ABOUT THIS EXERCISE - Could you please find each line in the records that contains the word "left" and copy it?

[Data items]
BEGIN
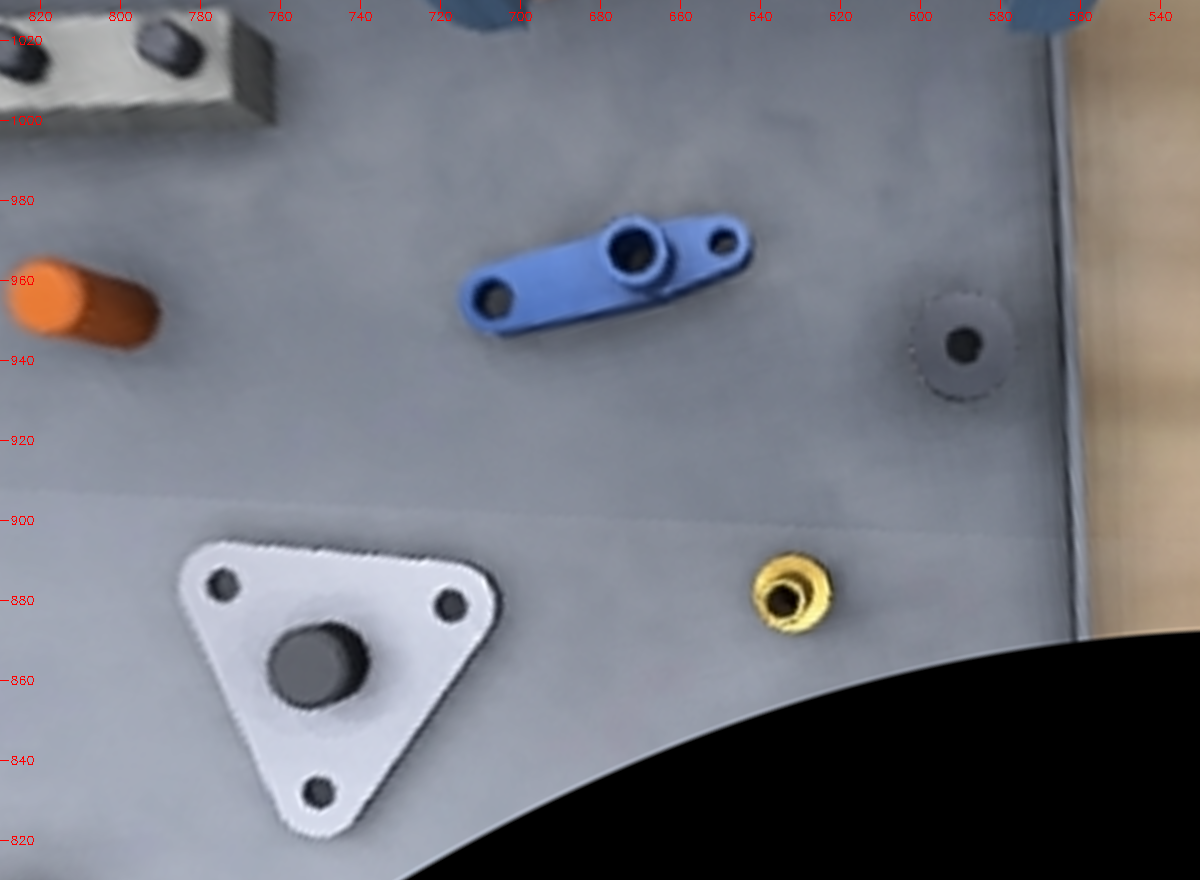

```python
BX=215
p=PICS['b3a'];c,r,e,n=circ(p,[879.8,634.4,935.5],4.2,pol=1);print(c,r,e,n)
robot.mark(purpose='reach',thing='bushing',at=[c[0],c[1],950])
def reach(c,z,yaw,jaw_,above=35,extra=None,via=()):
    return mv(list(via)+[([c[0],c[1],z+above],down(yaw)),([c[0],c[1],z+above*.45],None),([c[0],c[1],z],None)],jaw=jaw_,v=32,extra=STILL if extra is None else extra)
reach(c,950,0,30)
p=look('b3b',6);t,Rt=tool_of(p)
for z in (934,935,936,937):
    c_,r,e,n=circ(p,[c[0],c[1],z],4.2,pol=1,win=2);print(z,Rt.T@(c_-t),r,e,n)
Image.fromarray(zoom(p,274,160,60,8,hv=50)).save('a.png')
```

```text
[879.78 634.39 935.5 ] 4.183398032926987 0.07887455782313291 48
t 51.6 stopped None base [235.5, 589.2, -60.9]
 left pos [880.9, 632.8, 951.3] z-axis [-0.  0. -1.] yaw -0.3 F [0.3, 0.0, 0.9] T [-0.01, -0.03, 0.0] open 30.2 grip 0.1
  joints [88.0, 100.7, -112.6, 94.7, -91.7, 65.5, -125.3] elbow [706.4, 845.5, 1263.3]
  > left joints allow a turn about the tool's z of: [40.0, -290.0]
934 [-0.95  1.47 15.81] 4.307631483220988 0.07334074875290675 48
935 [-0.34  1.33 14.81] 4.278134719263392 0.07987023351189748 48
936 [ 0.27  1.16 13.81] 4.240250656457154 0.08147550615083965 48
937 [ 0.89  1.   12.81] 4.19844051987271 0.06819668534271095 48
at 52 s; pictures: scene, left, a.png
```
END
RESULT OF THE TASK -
 left pos [880.9, 632.8, 951.3] z-axis [-0.  0. -1.] yaw -0.3 F [0.3, 0.0, 0.9] T [-0.01, -0.03, 0.0] open 30.2 grip 0.1
  > left joints allow a turn about the tool's z of: [40.0, -290.0]
at 52 s; pictures: scene, left, a.png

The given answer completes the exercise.